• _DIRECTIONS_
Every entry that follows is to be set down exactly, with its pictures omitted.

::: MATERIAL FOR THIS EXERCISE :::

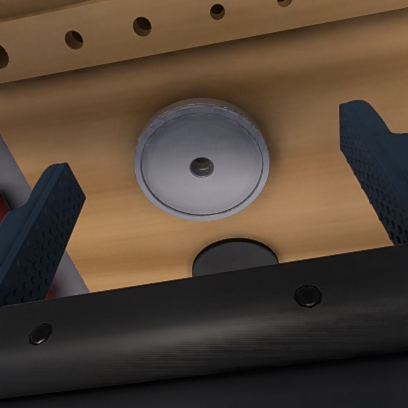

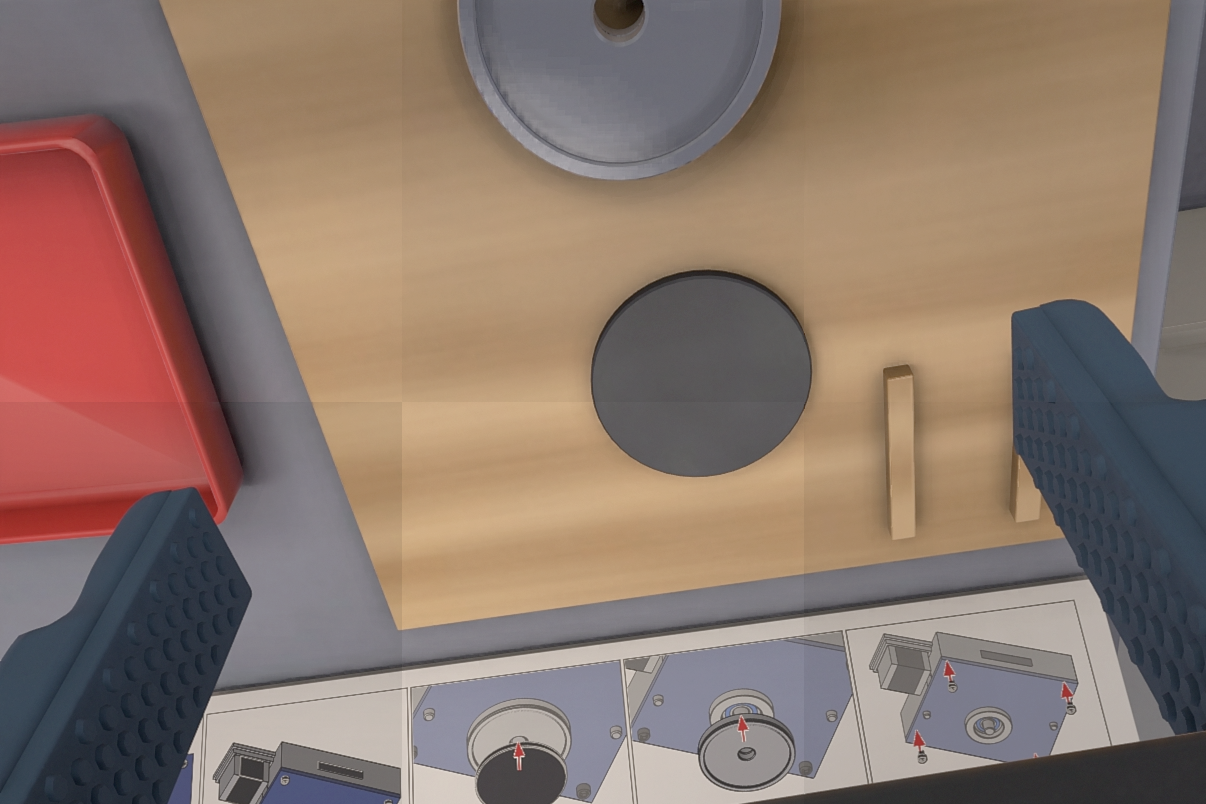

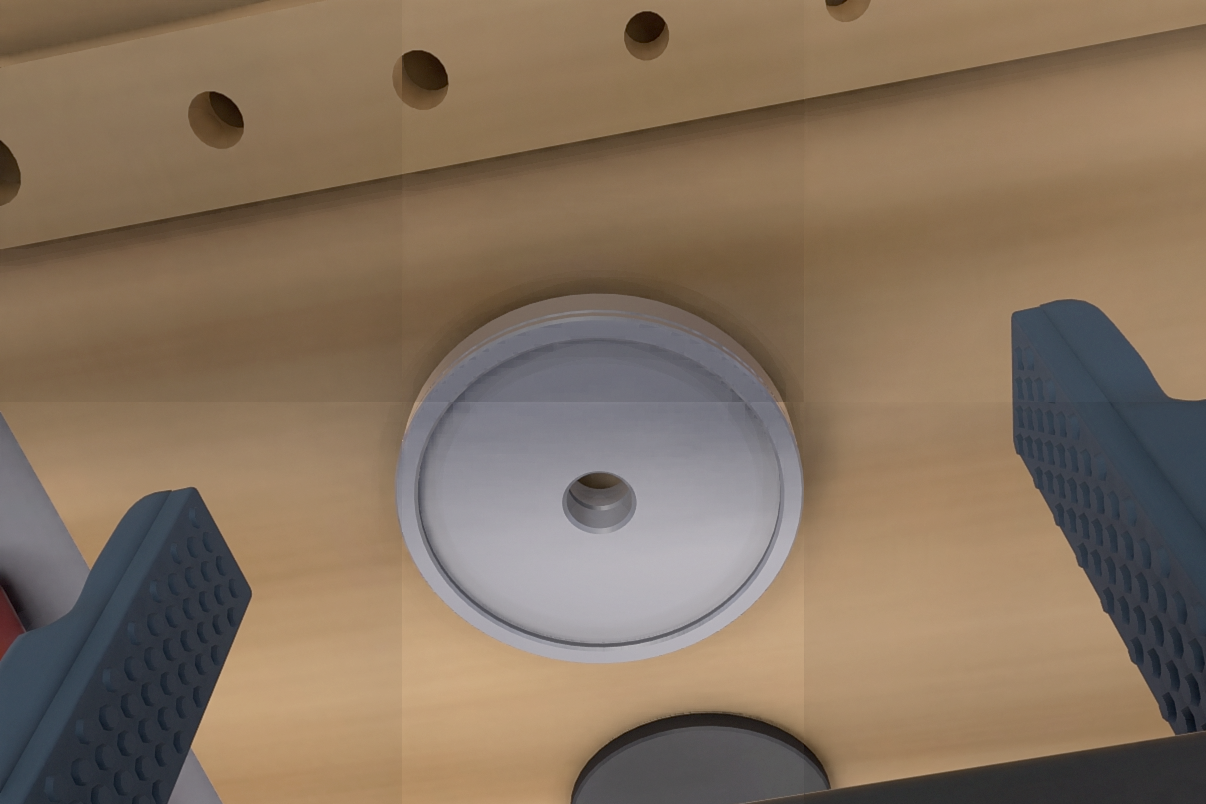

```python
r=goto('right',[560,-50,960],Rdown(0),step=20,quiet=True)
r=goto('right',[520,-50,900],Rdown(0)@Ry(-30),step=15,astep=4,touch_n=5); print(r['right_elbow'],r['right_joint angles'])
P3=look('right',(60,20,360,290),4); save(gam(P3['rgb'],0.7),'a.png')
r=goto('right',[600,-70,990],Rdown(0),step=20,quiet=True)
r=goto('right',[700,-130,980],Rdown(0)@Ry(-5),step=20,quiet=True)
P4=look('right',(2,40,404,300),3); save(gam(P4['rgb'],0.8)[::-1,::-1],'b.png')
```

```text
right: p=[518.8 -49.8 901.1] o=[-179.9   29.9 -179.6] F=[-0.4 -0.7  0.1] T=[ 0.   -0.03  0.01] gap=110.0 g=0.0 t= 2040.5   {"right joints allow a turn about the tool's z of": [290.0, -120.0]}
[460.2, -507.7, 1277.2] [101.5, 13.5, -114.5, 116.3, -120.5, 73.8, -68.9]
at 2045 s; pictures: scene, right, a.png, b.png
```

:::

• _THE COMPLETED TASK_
```python
r=goto('right',[560,-50,960],Rdown(0),step=20,quiet=True)
r=goto('right',[520,-50,900],Rdown(0)@Ry(-30),step=15,astep=4,touch_n=5); print(r['right_elbow'],r['right_joint angles'])
P3=look('right',(60,20,360,290),4); save(gam(P3['rgb'],0.7),'a.png')
r=goto('right',[600,-70,990],Rdown(0),step=20,quiet=True)
r=goto('right',[700,-130,980],Rdown(0)@Ry(-5),step=20,quiet=True)
P4=look('right',(2,40,404,300),3); save(gam(P4['rgb'],0.8)[::-1,::-1],'b.png')
```

```text
right: p=[518.8 -49.8 901.1] o=[-179.9   29.9 -179.6] F=[-0.4 -0.7  0.1] T=[ 0.   -0.03  0.01] gap=110.0 g=0.0 t= 2040.5   {"right joints allow a turn about the tool's z of": [290.0, -120.0]}
[460.2, -507.7, 1277.2] [101.5, 13.5, -114.5, 116.3, -120.5, 73.8, -68.9]
at 2045 s; pictures: scene, right, a.png, b.png
```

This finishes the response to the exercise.